To make the analogy with a derivative clear, think of "$x_1$" as "$x_0 + h$" and "$x_1 - x_0$" as "$h$". Then $f[x_0,x_1] = \frac{ f(x_0+h) - f(x_0)}{h}$. If we took $lim_{h\rightarrow 0}$ of that algebraic expression, we would have $f'(x_0)$.

The second divided difference $f[x_0, x_1, x_2]$ can be regarded as an approximation for the second derivative $f''(x_0)$ computed as the approximate rate of change between two approximations for the first derivative.

$f[x_0, x_1, x_2] = \big{(} \frac{ f(x_2)- f(x_1) } {x2- x_1} - \frac{f(x_1) - f(x_0)}{x_1 - x_0} \big{)} / (x_2 - x_0)$

It's more concise to denote that expression as $f[x_0, x_1,x_2] = \frac{ f[x_2,x_1] - f[x_1,x_0] } {x_2 - x_0}$

The third divided difference can regarded as an approximation for a third derivative. If we wrote out the algebra it would be the average rate of change between two approximations for second derivatives and the approximations for each of the second derivatives would involve two approximations for first derivatives. So it's more humane to define the third divided difference using the notation $f[x_0,x_1,x_2,x_3] = \frac{ f[x_1,x_2,x_3] - f[x_0,x_1,x_2]}{x3 - x_0}$.

As you recall, the first derivative of a first degree polynomial is a constant, the second derivative of a second degree polynomial is a constant, and, in general, the n-th derivative of a n-degree polynomial is a constant.

It's an amazing fact that an analogous statement holds true for divided differences of polynomial functions, even though the divided differences do not involve taking any limits. The n-th divided difference of an n-th degree polynomial $f(x)$ is a constant. This is true even if we choose the points $x_0,x_1,x_2,...,x_n$ to be widely separated.

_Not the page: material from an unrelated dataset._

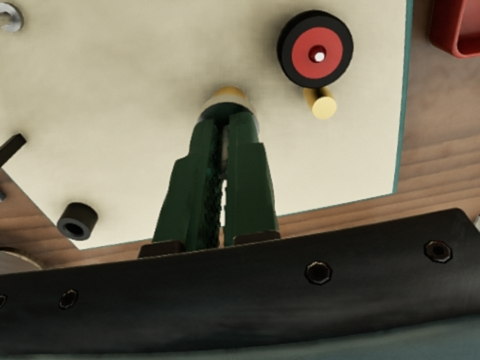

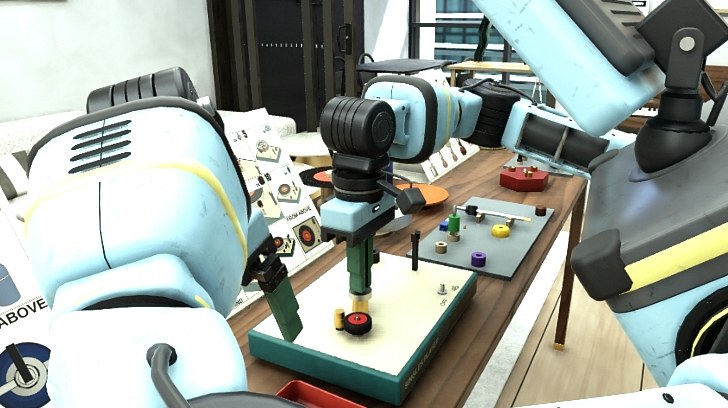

Another way of asserting the same claim is to say that the n-th divided difference of an n-th degree polynomial is an "invariant" of the polynomial. If we have two sets of points $\{a_1,a_2,...a_n\}$ and $\{b_1,b_2,...b_n\}$ then $f[a_0,a_1,a_2,...,a_n] = f[b_0,b_1,b_2,...,b_n]$ for an nth-degree polynomial $f(x)$ because both sides of the equation are equal to the same constant.